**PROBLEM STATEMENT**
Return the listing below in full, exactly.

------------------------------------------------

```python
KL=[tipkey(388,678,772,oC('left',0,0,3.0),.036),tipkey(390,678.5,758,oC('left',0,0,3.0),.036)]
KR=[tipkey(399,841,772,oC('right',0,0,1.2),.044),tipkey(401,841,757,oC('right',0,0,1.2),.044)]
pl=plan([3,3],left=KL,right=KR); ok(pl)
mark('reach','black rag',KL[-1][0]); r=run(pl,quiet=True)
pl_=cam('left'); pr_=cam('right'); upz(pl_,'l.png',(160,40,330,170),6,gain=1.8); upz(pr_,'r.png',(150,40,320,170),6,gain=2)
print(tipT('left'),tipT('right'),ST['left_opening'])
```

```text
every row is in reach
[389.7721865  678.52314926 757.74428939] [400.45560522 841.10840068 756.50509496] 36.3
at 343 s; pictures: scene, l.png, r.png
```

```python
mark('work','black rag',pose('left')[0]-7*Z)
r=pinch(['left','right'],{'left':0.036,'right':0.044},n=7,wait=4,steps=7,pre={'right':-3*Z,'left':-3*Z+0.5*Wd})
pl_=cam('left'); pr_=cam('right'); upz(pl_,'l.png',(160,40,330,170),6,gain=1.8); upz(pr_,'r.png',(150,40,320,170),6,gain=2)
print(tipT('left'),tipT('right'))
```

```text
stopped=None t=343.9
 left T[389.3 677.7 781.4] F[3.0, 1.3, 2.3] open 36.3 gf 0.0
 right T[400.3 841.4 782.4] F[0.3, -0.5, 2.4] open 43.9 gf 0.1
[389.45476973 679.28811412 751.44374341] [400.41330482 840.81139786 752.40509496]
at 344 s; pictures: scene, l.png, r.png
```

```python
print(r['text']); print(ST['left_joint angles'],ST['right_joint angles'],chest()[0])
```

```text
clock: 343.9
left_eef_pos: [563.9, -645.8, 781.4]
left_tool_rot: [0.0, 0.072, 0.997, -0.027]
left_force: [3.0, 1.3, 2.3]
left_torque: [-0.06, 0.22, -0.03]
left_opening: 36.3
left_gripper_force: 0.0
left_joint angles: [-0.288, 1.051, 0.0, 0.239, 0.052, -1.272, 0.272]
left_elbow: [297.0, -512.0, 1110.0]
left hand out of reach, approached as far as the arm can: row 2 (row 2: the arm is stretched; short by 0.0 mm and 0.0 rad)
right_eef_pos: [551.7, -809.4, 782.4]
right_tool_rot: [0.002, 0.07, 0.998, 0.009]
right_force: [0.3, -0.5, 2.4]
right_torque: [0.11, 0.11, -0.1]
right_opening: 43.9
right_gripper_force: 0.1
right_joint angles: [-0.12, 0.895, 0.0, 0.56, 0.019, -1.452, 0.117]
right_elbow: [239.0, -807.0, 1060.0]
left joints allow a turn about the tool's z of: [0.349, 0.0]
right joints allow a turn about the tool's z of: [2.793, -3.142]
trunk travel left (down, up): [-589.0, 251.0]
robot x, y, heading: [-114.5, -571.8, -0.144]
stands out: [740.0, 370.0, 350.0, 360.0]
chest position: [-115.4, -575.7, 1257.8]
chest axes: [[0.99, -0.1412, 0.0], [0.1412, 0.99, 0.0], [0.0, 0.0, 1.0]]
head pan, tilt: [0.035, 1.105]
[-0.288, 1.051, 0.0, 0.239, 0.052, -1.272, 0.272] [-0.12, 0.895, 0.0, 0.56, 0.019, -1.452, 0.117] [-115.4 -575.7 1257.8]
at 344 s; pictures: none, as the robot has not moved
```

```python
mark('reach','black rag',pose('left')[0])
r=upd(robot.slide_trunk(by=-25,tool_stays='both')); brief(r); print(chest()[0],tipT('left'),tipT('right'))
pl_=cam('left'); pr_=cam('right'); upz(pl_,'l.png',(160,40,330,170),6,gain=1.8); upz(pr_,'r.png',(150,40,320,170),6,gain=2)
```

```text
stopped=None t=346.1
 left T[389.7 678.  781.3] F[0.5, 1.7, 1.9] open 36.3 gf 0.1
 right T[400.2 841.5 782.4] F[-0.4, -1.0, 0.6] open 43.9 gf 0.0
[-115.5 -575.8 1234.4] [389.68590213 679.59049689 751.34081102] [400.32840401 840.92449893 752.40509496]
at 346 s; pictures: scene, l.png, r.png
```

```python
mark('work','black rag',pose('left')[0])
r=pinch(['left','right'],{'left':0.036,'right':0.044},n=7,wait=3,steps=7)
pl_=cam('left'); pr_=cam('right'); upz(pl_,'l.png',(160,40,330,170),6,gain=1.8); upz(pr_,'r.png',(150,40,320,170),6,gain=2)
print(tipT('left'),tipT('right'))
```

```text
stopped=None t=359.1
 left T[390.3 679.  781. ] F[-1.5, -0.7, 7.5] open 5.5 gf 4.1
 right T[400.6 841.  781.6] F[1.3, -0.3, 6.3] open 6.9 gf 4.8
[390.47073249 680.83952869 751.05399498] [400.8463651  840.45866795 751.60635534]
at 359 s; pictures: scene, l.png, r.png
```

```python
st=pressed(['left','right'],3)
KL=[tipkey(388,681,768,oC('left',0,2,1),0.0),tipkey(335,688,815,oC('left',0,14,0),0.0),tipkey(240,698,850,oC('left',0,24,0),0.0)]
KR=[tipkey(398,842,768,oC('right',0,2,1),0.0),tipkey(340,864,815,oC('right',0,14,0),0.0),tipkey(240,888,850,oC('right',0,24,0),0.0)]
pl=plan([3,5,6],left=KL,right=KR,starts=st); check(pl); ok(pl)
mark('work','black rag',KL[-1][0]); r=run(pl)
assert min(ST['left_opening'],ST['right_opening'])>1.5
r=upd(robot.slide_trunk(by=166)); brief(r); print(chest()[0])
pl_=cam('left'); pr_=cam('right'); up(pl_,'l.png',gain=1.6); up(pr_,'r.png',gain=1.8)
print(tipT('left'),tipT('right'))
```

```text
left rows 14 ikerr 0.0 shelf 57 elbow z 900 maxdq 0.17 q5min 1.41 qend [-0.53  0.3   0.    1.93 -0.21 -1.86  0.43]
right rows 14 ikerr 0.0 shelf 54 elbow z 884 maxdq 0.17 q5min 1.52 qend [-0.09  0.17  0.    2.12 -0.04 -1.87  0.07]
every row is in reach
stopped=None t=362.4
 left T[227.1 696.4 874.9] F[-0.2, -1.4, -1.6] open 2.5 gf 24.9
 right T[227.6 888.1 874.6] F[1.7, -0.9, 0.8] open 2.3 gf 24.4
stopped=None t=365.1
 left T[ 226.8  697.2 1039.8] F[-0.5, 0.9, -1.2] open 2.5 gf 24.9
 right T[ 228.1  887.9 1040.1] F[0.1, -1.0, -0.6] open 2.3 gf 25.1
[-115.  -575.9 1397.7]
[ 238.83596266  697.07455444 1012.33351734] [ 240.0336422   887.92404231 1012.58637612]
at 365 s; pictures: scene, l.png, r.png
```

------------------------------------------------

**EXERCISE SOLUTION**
```python
KL=[tipkey(388,678,772,oC('left',0,0,3.0),.036),tipkey(390,678.5,758,oC('left',0,0,3.0),.036)]
KR=[tipkey(399,841,772,oC('right',0,0,1.2),.044),tipkey(401,841,757,oC('right',0,0,1.2),.044)]
pl=plan([3,3],left=KL,right=KR); ok(pl)
mark('reach','black rag',KL[-1][0]); r=run(pl,quiet=True)
pl_=cam('left'); pr_=cam('right'); upz(pl_,'l.png',(160,40,330,170),6,gain=1.8); upz(pr_,'r.png',(150,40,320,170),6,gain=2)
print(tipT('left'),tipT('right'),ST['left_opening'])
```

```text
every row is in reach
[389.7721865  678.52314926 757.74428939] [400.45560522 841.10840068 756.50509496] 36.3
at 343 s; pictures: scene, l.png, r.png
```

```python
mark('work','black rag',pose('left')[0]-7*Z)
r=pinch(['left','right'],{'left':0.036,'right':0.044},n=7,wait=4,steps=7,pre={'right':-3*Z,'left':-3*Z+0.5*Wd})
pl_=cam('left'); pr_=cam('right'); upz(pl_,'l.png',(160,40,330,170),6,gain=1.8); upz(pr_,'r.png',(150,40,320,170),6,gain=2)
print(tipT('left'),tipT('right'))
```

```text
stopped=None t=343.9
 left T[389.3 677.7 781.4] F[3.0, 1.3, 2.3] open 36.3 gf 0.0
 right T[400.3 841.4 782.4] F[0.3, -0.5, 2.4] open 43.9 gf 0.1
[389.45476973 679.28811412 751.44374341] [400.41330482 840.81139786 752.40509496]
at 344 s; pictures: scene, l.png, r.png
```

```python
print(r['text']); print(ST['left_joint angles'],ST['right_joint angles'],chest()[0])
```

```text
clock: 343.9
left_eef_pos: [563.9, -645.8, 781.4]
left_tool_rot: [0.0, 0.072, 0.997, -0.027]
left_force: [3.0, 1.3, 2.3]
left_torque: [-0.06, 0.22, -0.03]
left_opening: 36.3
left_gripper_force: 0.0
left_joint angles: [-0.288, 1.051, 0.0, 0.239, 0.052, -1.272, 0.272]
left_elbow: [297.0, -512.0, 1110.0]
left hand out of reach, approached as far as the arm can: row 2 (row 2: the arm is stretched; short by 0.0 mm and 0.0 rad)
right_eef_pos: [551.7, -809.4, 782.4]
right_tool_rot: [0.002, 0.07, 0.998, 0.009]
right_force: [0.3, -0.5, 2.4]
right_torque: [0.11, 0.11, -0.1]
right_opening: 43.9
right_gripper_force: 0.1
right_joint angles: [-0.12, 0.895, 0.0, 0.56, 0.019, -1.452, 0.117]
right_elbow: [239.0, -807.0, 1060.0]
left joints allow a turn about the tool's z of: [0.349, 0.0]
right joints allow a turn about the tool's z of: [2.793, -3.142]
trunk travel left (down, up): [-589.0, 251.0]
robot x, y, heading: [-114.5, -571.8, -0.144]
stands out: [740.0, 370.0, 350.0, 360.0]
chest position: [-115.4, -575.7, 1257.8]
chest axes: [[0.99, -0.1412, 0.0], [0.1412, 0.99, 0.0], [0.0, 0.0, 1.0]]
head pan, tilt: [0.035, 1.105]
[-0.288, 1.051, 0.0, 0.239, 0.052, -1.272, 0.272] [-0.12, 0.895, 0.0, 0.56, 0.019, -1.452, 0.117] [-115.4 -575.7 1257.8]
at 344 s; pictures: none, as the robot has not moved
```

```python
mark('reach','black rag',pose('left')[0])
r=upd(robot.slide_trunk(by=-25,tool_stays='both')); brief(r); print(chest()[0],tipT('left'),tipT('right'))
pl_=cam('left'); pr_=cam('right'); upz(pl_,'l.png',(160,40,330,170),6,gain=1.8); upz(pr_,'r.png',(150,40,320,170),6,gain=2)
```

```text
stopped=None t=346.1
 left T[389.7 678.  781.3] F[0.5, 1.7, 1.9] open 36.3 gf 0.1
 right T[400.2 841.5 782.4] F[-0.4, -1.0, 0.6] open 43.9 gf 0.0
[-115.5 -575.8 1234.4] [389.68590213 679.59049689 751.34081102] [400.32840401 840.92449893 752.40509496]
at 346 s; pictures: scene, l.png, r.png
```

```python
mark('work','black rag',pose('left')[0])
r=pinch(['left','right'],{'left':0.036,'right':0.044},n=7,wait=3,steps=7)
pl_=cam('left'); pr_=cam('right'); upz(pl_,'l.png',(160,40,330,170),6,gain=1.8); upz(pr_,'r.png',(150,40,320,170),6,gain=2)
print(tipT('left'),tipT('right'))
```

```text
stopped=None t=359.1
 left T[390.3 679.  781. ] F[-1.5, -0.7, 7.5] open 5.5 gf 4.1
 right T[400.6 841.  781.6] F[1.3, -0.3, 6.3] open 6.9 gf 4.8
[390.47073249 680.83952869 751.05399498] [400.8463651  840.45866795 751.60635534]
at 359 s; pictures: scene, l.png, r.png
```

```python
st=pressed(['left','right'],3)
KL=[tipkey(388,681,768,oC('left',0,2,1),0.0),tipkey(335,688,815,oC('left',0,14,0),0.0),tipkey(240,698,850,oC('left',0,24,0),0.0)]
KR=[tipkey(398,842,768,oC('right',0,2,1),0.0),tipkey(340,864,815,oC('right',0,14,0),0.0),tipkey(240,888,850,oC('right',0,24,0),0.0)]
pl=plan([3,5,6],left=KL,right=KR,starts=st); check(pl); ok(pl)
mark('work','black rag',KL[-1][0]); r=run(pl)
assert min(ST['left_opening'],ST['right_opening'])>1.5
r=upd(robot.slide_trunk(by=166)); brief(r); print(chest()[0])
pl_=cam('left'); pr_=cam('right'); up(pl_,'l.png',gain=1.6); up(pr_,'r.png',gain=1.8)
print(tipT('left'),tipT('right'))
```

```text
left rows 14 ikerr 0.0 shelf 57 elbow z 900 maxdq 0.17 q5min 1.41 qend [-0.53  0.3   0.    1.93 -0.21 -1.86  0.43]
right rows 14 ikerr 0.0 shelf 54 elbow z 884 maxdq 0.17 q5min 1.52 qend [-0.09  0.17  0.    2.12 -0.04 -1.87  0.07]
every row is in reach
stopped=None t=362.4
 left T[227.1 696.4 874.9] F[-0.2, -1.4, -1.6] open 2.5 gf 24.9
 right T[227.6 888.1 874.6] F[1.7, -0.9, 0.8] open 2.3 gf 24.4
stopped=None t=365.1
 left T[ 226.8  697.2 1039.8] F[-0.5, 0.9, -1.2] open 2.5 gf 24.9
 right T[ 228.1  887.9 1040.1] F[0.1, -1.0, -0.6] open 2.3 gf 25.1
[-115.  -575.9 1397.7]
[ 238.83596266  697.07455444 1012.33351734] [ 240.0336422   887.92404231 1012.58637612]
at 365 s; pictures: scene, l.png, r.png
```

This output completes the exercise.